I purchased an ASUS P5Q Pro Turbo LGA 775 Intel P45 ATX Intel Motherboard. I have (4) four 1gigs DDR2 memory modules. The motherboard excepts two gigs of this memory, but when I try to install the (2) two remaining modules the computer refuse to boot. I tried installing them one at a time but still, the computer will not boot. The memory modules are none descript and I can't locate the information on them. Can this be a memory issue or shoud I be looking at some component. The board boots fine with only two modules and word relatively good. I have the Intel core duo E8400 processor with an Ati Radeon 5770 and a good dell monitor. Still the display is fuzzy.
If you have run memtest86+ on boot for each stick individually and had no errors, then you know you are working with 4 sticks of good memory. If you have not run memtest86+, you should, just to know all 4 sticks are good. If they are not, and you only have one good set, no further action is needed - use the good ones.

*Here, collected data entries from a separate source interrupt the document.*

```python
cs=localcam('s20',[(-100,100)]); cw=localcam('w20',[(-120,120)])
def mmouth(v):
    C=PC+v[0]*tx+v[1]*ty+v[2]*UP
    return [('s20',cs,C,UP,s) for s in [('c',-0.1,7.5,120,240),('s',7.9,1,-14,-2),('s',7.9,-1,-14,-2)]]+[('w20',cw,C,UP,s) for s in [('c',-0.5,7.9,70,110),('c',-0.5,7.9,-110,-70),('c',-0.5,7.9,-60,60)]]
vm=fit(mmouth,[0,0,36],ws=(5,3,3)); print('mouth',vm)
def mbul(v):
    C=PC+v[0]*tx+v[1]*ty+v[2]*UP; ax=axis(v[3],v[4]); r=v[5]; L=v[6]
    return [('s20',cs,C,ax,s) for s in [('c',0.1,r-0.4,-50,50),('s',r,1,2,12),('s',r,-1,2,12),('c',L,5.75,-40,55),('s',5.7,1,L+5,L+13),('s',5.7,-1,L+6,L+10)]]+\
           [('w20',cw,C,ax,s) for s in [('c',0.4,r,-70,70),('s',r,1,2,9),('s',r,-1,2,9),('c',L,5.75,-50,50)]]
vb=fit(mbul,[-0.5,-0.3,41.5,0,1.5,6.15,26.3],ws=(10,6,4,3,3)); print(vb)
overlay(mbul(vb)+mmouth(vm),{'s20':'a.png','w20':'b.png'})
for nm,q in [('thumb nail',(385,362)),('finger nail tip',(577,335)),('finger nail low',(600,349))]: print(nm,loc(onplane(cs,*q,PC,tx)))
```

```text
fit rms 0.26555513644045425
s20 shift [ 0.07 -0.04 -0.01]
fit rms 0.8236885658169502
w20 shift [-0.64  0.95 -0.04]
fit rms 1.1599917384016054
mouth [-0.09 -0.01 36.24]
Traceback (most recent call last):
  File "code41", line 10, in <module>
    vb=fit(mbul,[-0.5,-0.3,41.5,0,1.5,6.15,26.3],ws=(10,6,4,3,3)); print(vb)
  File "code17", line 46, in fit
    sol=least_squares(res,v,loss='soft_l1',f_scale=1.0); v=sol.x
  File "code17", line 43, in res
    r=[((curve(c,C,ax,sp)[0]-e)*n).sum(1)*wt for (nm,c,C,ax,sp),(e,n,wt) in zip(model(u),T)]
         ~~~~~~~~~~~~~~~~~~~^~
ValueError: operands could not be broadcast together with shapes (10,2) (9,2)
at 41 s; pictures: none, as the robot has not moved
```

OK, so you have two sets of 2 sticks of good RAM. Boot with one set of RAM and take GhislanG's advice to get the specs from CPU-Z. Use CPU-Z's SPD tab to find the mfr, speed, latencies, and voltage settings (write them down). Then remove those sticks, firmly seat the other two sticks, get their specs from CPU-Z SPD tab. If the the 2 sets of RAM do not have matching voltage settings, or are not very close, within ~.5v, choose the set of RAM you want to use and don't try to add the others to your board.
-- Re-start the computer, enter the BIOS (Ai-Tweaker), set the RAM latencies to the highest values (of the 2 sets of sticks) you saw in CPU-Z's SPD tab.
-- Enter the BIOS voltage settings for the RAM, enter the higher voltage.
-- Save the BIOS settings, unplug the power cord, ground yourself, firmly seat the two other sticks of RAM.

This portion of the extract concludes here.